> >

Kartu Prakerja, Sarat Kritik dan Tak Efektif

Catatan jurnalis | 22 Juni 2020, 14:59 WIB
Ilustrasi Program Kartu Pra Kerja (Sumber: Tangkap layar prakerja.go.id)

Oleh: Mustakim, Jurnalis Kompas Tv 

Komisi Pemberantasan Korupsi (KPK) menyatakan ada sejumlah masalah dalam program Kartu Prakerja. Pemerintah diminta menunda, mengevaluasi dan memperbaiki program yang baru berjalan beberapa bulan ini.

Kartu Prakerja merupakan program yang disodorkan Presiden Joko Widodo dalam kampanye pemilu presiden 2019 lalu. Awalnya, program ini dimaksudkan untuk membantu orang-orang yang belum bekerja, bukan pekerja yang terdampak virus corona. Namun skenario berubah. Indonesia ikut terpapar virus corona. Pandemi menghantam banyak sektor, termasuk ekonomi. Banyak perusahaan yang merumahkan atau melakukan pemutusan hubungan kerja (PHK) karena dampak corona. Akibatnya banyak pekerja kehilangan pekerjaan. Kondisi ini memaksa pemerintah turun tangan. Kartu Prakerja pun menjadi pilihan.

11 April lalu program Kartu Prakerja diluncurkan. Namun, program yang diniatkan untuk menyokong dan menolong orang-orang yang kesusahan karena kehilangan pekerjaan akibat pandemi ini terus menjadi sorotan. Tak hanya dikritik publik, KPK menilai program ini sarat konflik kepentingan dan rawan diselewengkan.

Sarat Konflik Kepentingan

KPK menyatakan ada sejumlah persoalan pada program Kartu Prakerja. Hal itu disampaikan setelah lembaga pimpinan Firli Bahuri melakukan kajian program yang banyak menyedot perhatian publik ini. KPK menyoroti empat hal terkait program ini. Pertama, soal pendaftaran. Menurut data Kementerian Ketenagakerjaan dan BPJS Ketenagakerjaan ada 1,7 juta pekerja terdampak (whitelist). Namun, hanya sebagian kecil dari ‘whitelist’ tersebut yang mendaftar secara daring, yakni hanya 143.000 orang. Padahal ada 9,4 juta orang yang mendaftar selama tiga gelombang.

Penggunaan anggaran sebesar Rp 30,8 miliar untuk fitur recognition guna pengenalan peserta juga dinilai tidak efisien.
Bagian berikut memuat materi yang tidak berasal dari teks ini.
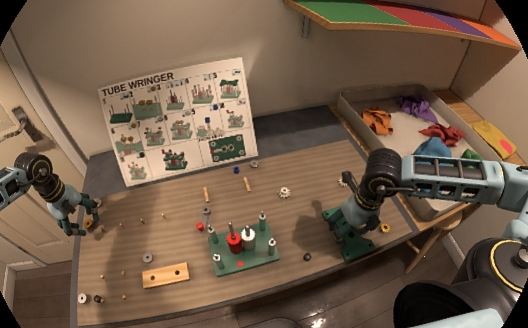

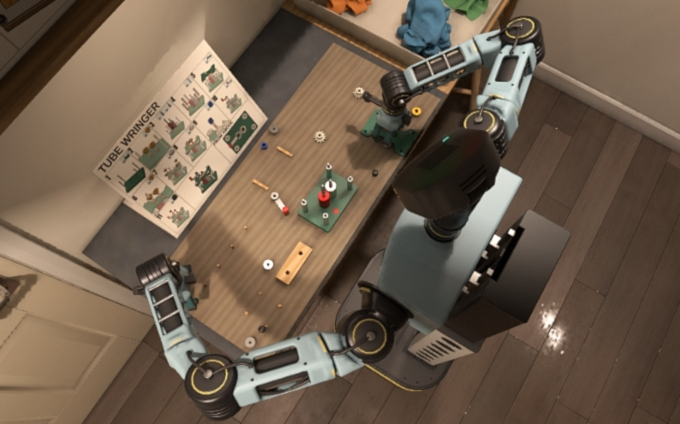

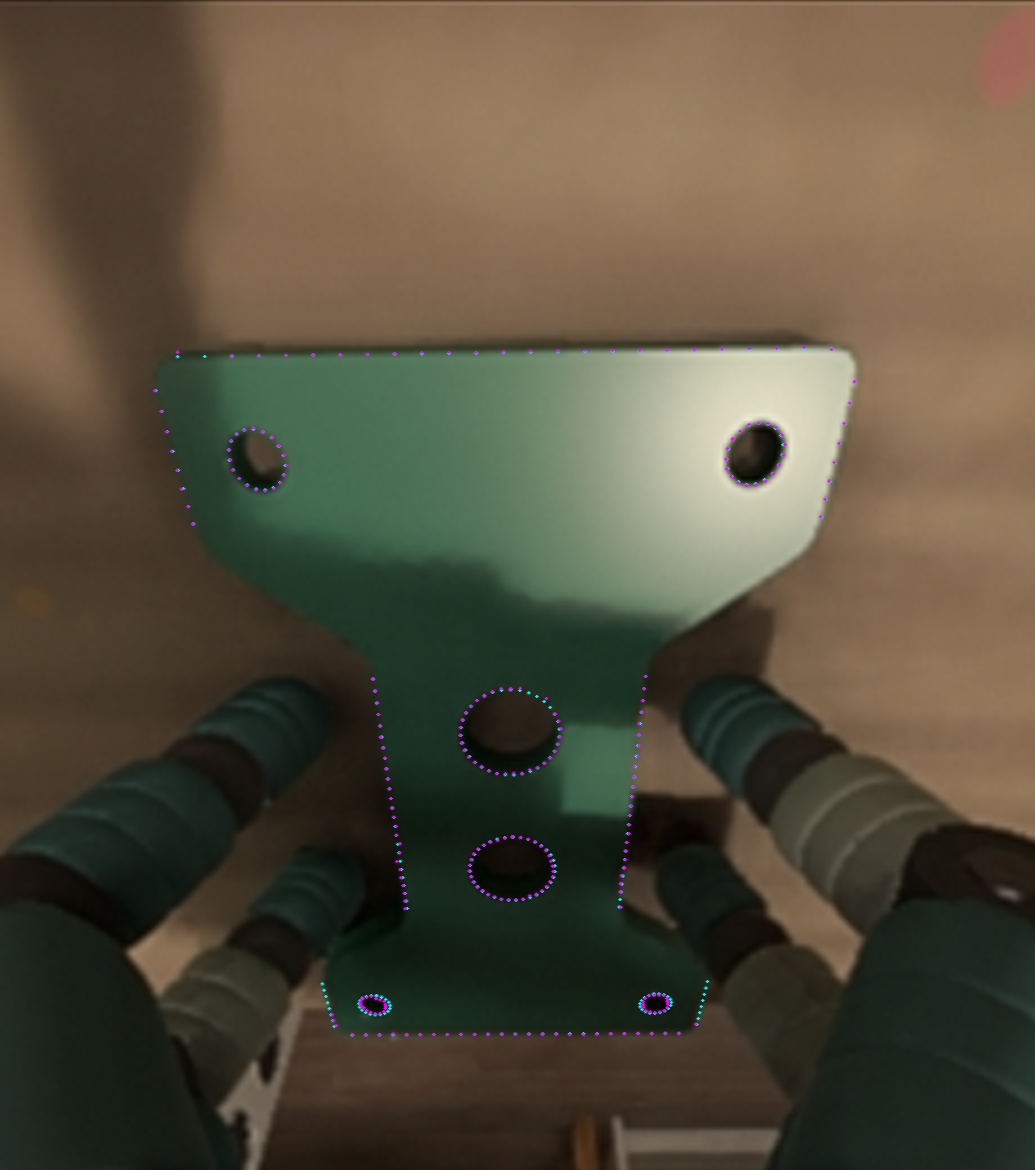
Kemitraan dengan platform digital dinilai rentan penyelewengan karena dilakukan tanpa melalui mekanisme Pengadaan Barang dan Jasa Pemerintah. Tak hanya itu. KPK juga menemukan terdapat konflik kepentingan pada lima platform digital dengan lembaga penyedia pelatihan.

Selain itu, KPK menilai kurasi materi pelatihan tidak dilakukan dengan kompetensi yang memadai. KPK juga menemukan pelatihan yang sebenarnya telah tersedia melalui jejaring internet dan tidak berbayar. Terakhir, KPK menilai metode pelaksanaan program pelatihan secara daring berpotensi fiktif, tidak efektif, dan dapat merugikan keuangan negara.

Terganjal’ Sejak Awal 

Hasil kajian KPK tersebut pada dasarnya tidak berbeda jauh dengan yang selama ini menjadi kritik publik. Sejak pertama kali diluncurkan, program ini memang tak pernah sepi dari kritik. Sejumlah kalangan menilai, program Kartu Prakerja hanya menghambur-hamburkan anggaran karena tak sesuai kebutuhan. Karena, di masa pandemi rakyat lebih membutuhkan makanan dibanding pelatihan.